Joe wrote nine, unpublished books before he started work on Whiskey Sour. I asked Joe about those unpublished books, thinking back on a few on the many unpublished books I’ve written during the past fifteen years (many of which I hope never see the light of day). Is he glad those books aren’t published? He never really said he was glad, but he didn’t express any regrets either. “That it took so long (to be published) probably made me appreciate it more,” he said. “If I’d been published when I was younger, I’d have probably had a sense of entitlement.” Joe is one author who carries the majority of the promotional weight for his books on his own shoulders. You’re more likely to find mid-list authors bemoaning the lack of promotion and support from their publishers. You need only look at Joe’s website, his blog and the tour which brought him to a dinner table with me and Patrick to see he doesn’t expect success handed to him.

Perhaps one of the most interesting anecdotes he offered involved a pair of tattoos. After writing his first six books and still unpublished, Joe was close to giving up, but his wife talked him out of it. She told him she wanted to buy him something, a tattoo. “That’s a very white trash thing for you to do, honey.” He said this to us with a laugh as he recounted the tale of the sad face tattoo on his right shoulder.
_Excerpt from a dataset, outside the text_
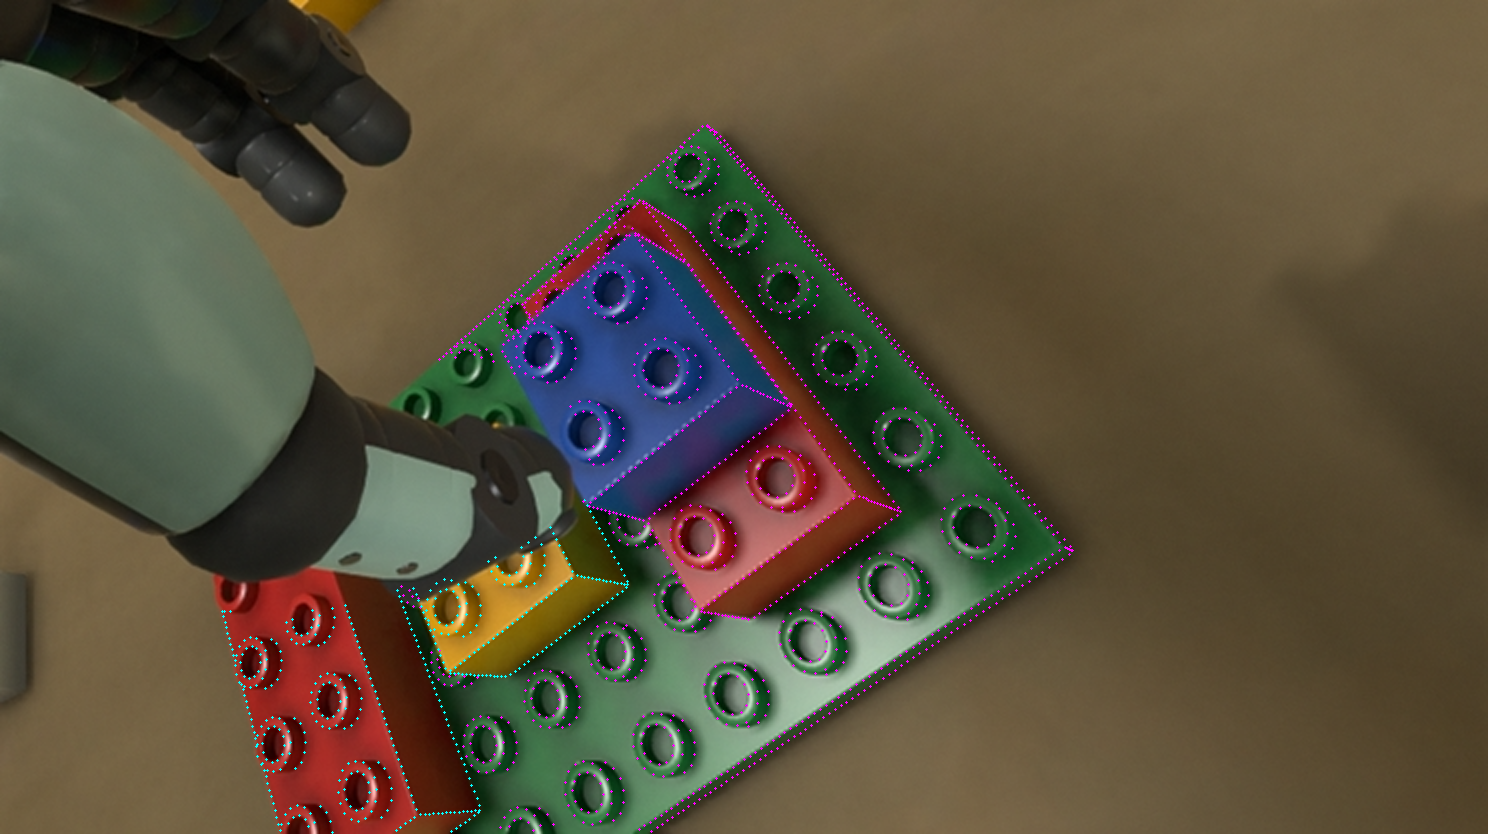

That tattoo offered him a challenge to keep going, and when he sold his first book, he celebrated that success with a second tattoo, a smiley face on his left shoulder.

During dinner, Patrick and I asked how he managed to get any writing done while on the road. To our surprise, Joe said he wasn’t writing anything. He employs a strategy that’s not unlike the infamous NaNoWriMo which challenges would-be-writers to punch out a fifty thousand word book in the thirty days of November. Only in Joe’s case, he does his own annual, one-man NaNo challenge during the shortest month of the year. He doesn’t enter into February unprepared, though. His publisher requires an outline of the book he plans to write, which in itself can run as long as forty pages. “I just fill in the dialogue and the action.”

Books by J.A. Konrath:

Perhaps the most important thing Joe had to say was a painful truth about the publishing industry. “It’s a business.” There’s more to getting published than a well-written book. He told us about his notebook filled with more than four hundred rejection letters and his first agent who only pitched Joe’s work to two publishers in a span of nineteen months. His blog and website have both sported the statement, “There’s a word for a writer who never gives up: published.” After talking with Joe about his career, I realize that’s his one-sentence biography.


Sandra Ruttan said...

Dinner with Joe? Aren't you brave! Sounds like you had fun - I look forward to meeting Joe at B'Con.

Bill, the Wildcat said...

Sandra, it was a lot of fun just having three writers at one table to talk about the art and the business of writing. I'll be curious to read your face-to-face impressions of Joe.

Sandra Ruttan said...

Bill, we'll see if I'm daring enough to share them! I've evaded some aspects of my face to face meetings with others...

H.E.Eigler said...

Great post Bill, and interesting pics too - love the tattoo concept!

The outline concept sounds really scary to me. I can't imagine working that way.